One would think chickens are fairly innocuous creatures. Fluffy. Feathery. Slightly ridiculous.
Alas—not so. Not when you’ve got a bite mark on your hand that says otherwise. Yes, that is a chicken bite. And yes, I’m telling you this story even though it makes me feel a little ridiculous.
My chicken coop has a bit of fancy engineering to it (if I do say so myself). The nest boxes extend from the back wall of the barn, fitting snugly into a custom opening so I can collect eggs from the comfort of the barn. No more trudging through snow, mud, or wind that feels like it's trying to skin your eyebrows off. Just reach in, grab the egg, head to the house like the clever farm woman I am.
There's also a small door for slipping in food and water—just another stroke of genius. It’s efficient. It’s tidy. It’s... almost foolproof.
Now, about the bite.
The back of the nest boxes has a hinged door I can open to check for eggs, and it also blocks chickens from sneaking into the barn itself. Most mornings, if a hen’s roosting in the nest box, she’s facing away from me, head pointed toward the coop. That means I can just slide my hand under her fluffy backside, retrieve the egg, and no one’s the wiser.
But not this morning.
This morning, one of my darling feathered freeloaders was facing the other way. Which means when I opened the box, she was staring directly into my soul.

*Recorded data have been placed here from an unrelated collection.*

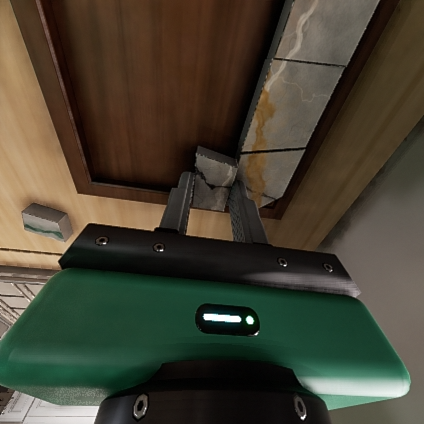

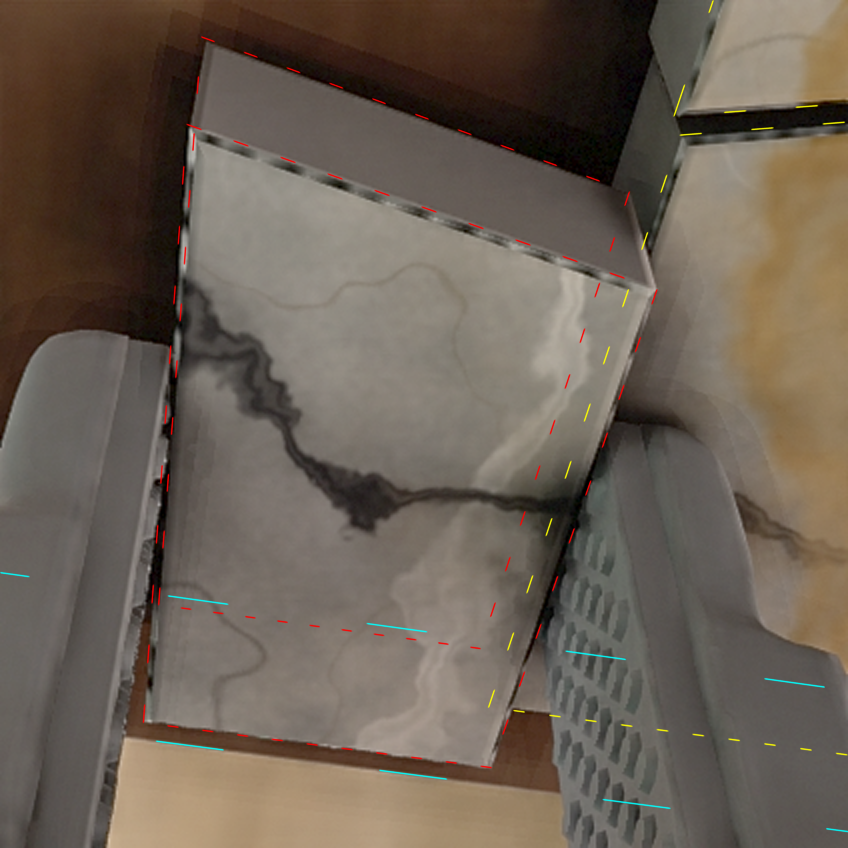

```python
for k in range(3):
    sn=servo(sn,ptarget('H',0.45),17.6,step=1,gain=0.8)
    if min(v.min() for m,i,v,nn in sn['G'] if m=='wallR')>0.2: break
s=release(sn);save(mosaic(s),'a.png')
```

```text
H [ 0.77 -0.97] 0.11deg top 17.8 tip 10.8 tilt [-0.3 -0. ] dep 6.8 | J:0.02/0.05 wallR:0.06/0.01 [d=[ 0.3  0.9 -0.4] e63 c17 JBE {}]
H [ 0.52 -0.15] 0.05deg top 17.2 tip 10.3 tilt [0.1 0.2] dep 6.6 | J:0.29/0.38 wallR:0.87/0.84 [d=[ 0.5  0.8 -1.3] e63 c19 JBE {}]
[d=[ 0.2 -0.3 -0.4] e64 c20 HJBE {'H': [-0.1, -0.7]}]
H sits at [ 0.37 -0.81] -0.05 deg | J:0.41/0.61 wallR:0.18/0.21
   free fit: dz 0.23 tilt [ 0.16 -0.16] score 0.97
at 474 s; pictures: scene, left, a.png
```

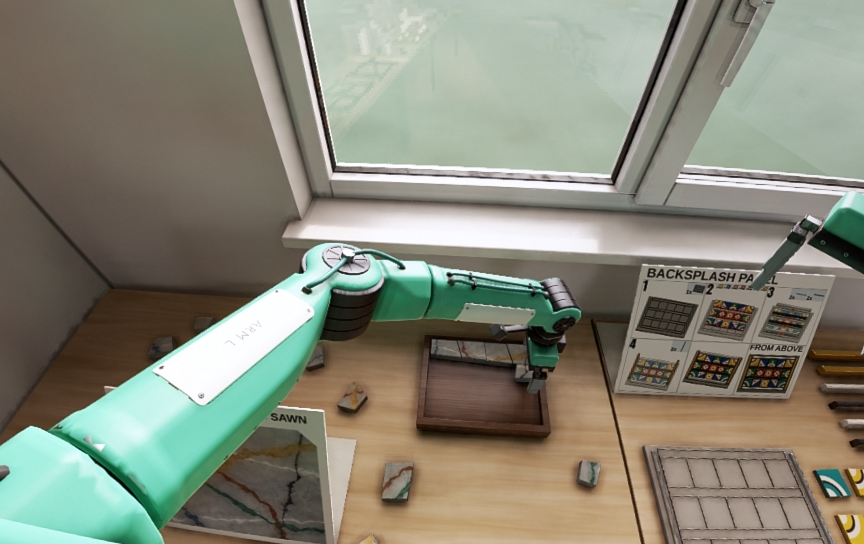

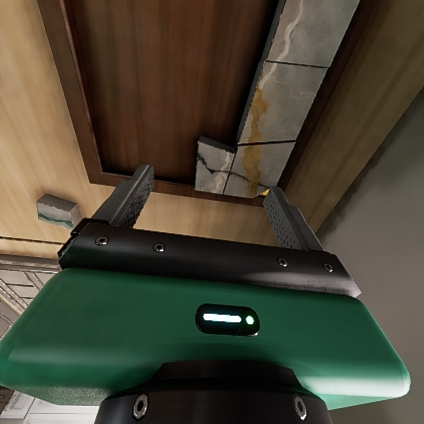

Now, did I stop and think about that? Did I pause for even a second to consider the risk of reaching under the business end of a broody hen? Of course not. I just reached in like it was any other day—straight for the egg that was clearly under her beak.
And that, dear reader, is where things took a turn. I’ll spare you the full play-by-play of the ensuing battle. Let’s just say I got the egg, she got my hand, and I walked away with a peck-shaped reminder that chickens may be small, but their tempers are not.

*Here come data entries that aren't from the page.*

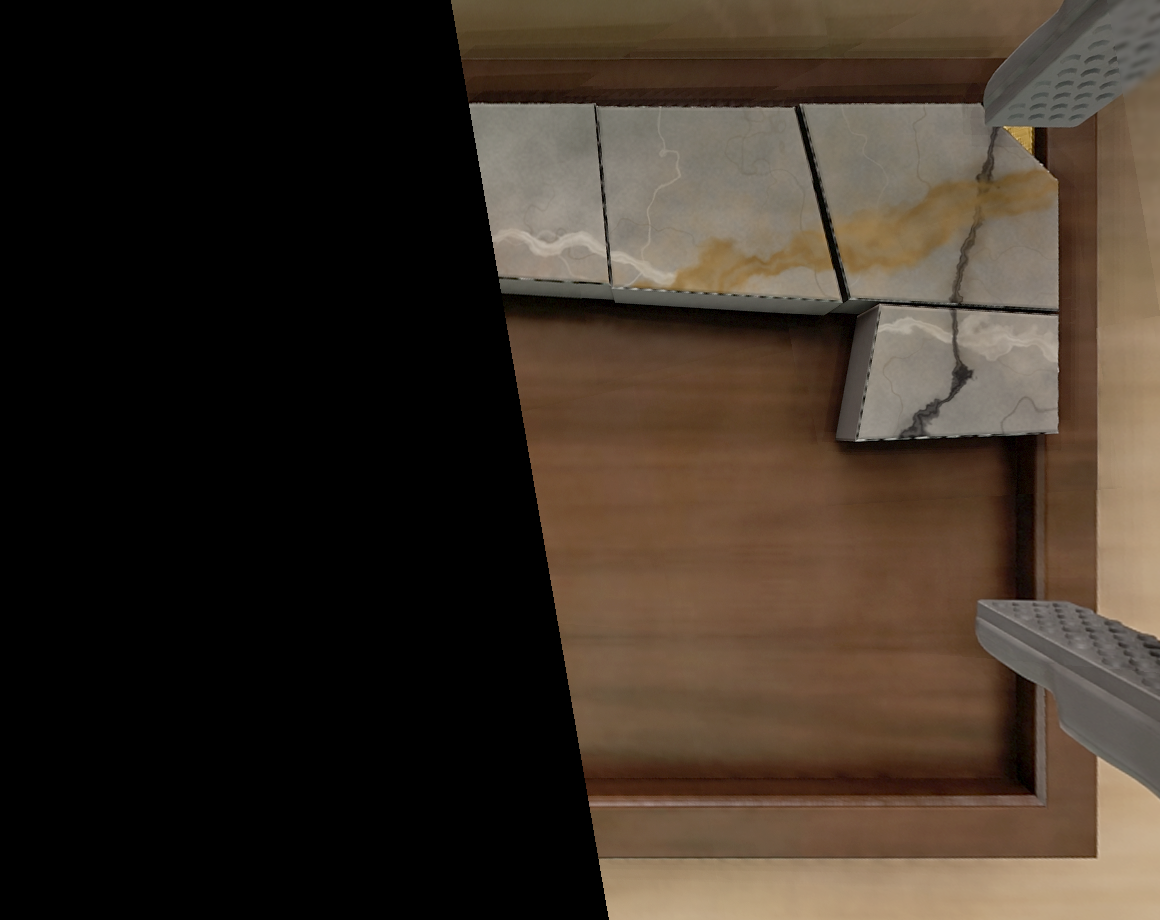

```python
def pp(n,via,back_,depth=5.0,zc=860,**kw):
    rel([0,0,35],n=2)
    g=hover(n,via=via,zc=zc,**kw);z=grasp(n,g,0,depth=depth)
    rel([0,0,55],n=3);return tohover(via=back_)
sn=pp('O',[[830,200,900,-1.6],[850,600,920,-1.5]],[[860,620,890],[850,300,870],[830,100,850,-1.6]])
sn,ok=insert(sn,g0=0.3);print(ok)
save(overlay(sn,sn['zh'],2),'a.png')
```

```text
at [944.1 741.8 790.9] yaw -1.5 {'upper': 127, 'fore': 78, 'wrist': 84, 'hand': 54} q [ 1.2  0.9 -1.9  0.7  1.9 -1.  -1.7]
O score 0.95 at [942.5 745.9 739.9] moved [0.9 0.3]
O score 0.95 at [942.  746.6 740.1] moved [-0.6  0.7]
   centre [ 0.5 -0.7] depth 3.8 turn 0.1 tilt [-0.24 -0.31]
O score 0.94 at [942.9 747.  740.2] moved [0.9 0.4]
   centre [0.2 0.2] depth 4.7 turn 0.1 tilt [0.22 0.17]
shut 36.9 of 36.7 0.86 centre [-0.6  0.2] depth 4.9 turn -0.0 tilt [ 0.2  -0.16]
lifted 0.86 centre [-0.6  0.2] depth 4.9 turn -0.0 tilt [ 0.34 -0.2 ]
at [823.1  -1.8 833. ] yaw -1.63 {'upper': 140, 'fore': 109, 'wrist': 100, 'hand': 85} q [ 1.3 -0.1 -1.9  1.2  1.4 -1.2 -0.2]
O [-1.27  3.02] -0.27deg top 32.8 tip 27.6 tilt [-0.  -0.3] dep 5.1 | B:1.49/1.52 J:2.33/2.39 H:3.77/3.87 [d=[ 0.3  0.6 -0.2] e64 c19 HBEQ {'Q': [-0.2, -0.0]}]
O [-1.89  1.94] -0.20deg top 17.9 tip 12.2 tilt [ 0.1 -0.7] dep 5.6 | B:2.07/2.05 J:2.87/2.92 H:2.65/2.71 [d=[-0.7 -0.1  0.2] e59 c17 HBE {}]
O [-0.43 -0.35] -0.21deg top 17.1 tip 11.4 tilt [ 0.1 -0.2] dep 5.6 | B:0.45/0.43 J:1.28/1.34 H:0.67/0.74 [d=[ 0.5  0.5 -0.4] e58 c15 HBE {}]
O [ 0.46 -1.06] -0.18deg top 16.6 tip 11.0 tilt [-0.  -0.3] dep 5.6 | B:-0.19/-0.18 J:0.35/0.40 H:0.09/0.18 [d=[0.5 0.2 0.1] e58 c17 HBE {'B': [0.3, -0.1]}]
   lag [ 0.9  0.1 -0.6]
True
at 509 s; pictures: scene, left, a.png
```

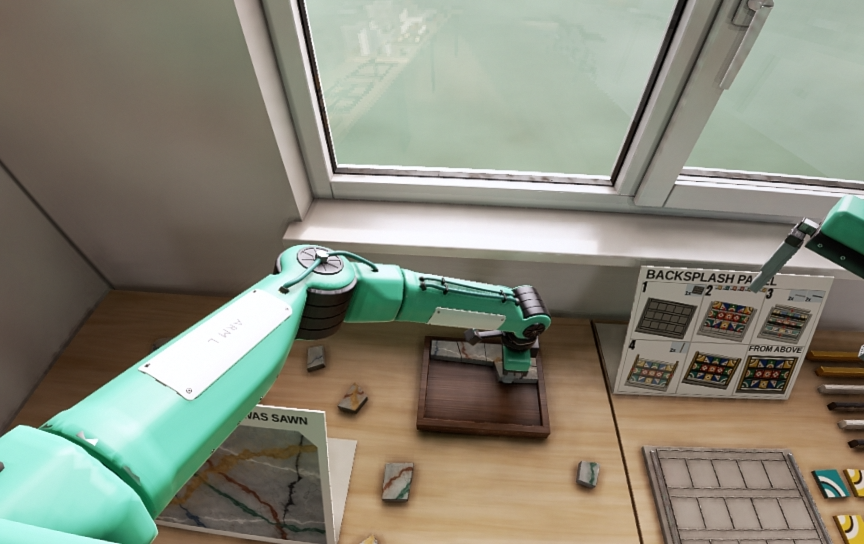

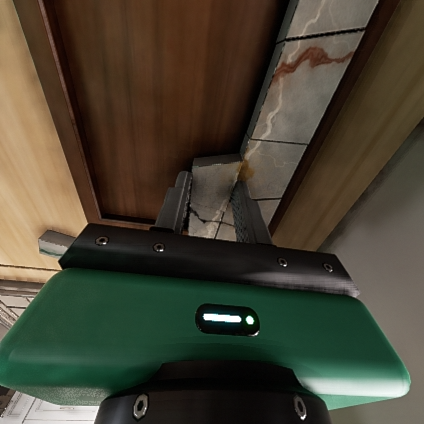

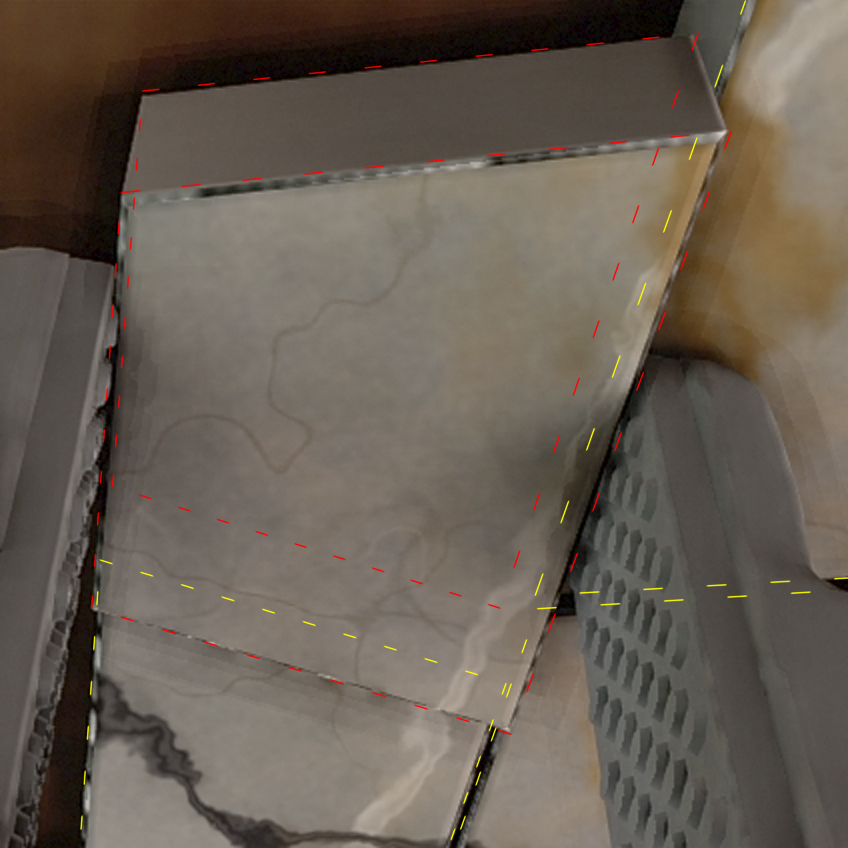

She sat there like a smug little velociraptor. I left with wounded pride, a dent in my dignity, and the distinct feeling that I’d just lost an argument with a creature whose brain is roughly the size of a lima bean. But hey, I won. Sort of. I got the egg, she got a chunk of my pride, and we’re both still giving each other the stink eye.
Moral of the story? When dealing with chickens, always approach from the back. Or better yet—bring snacks and negotiate.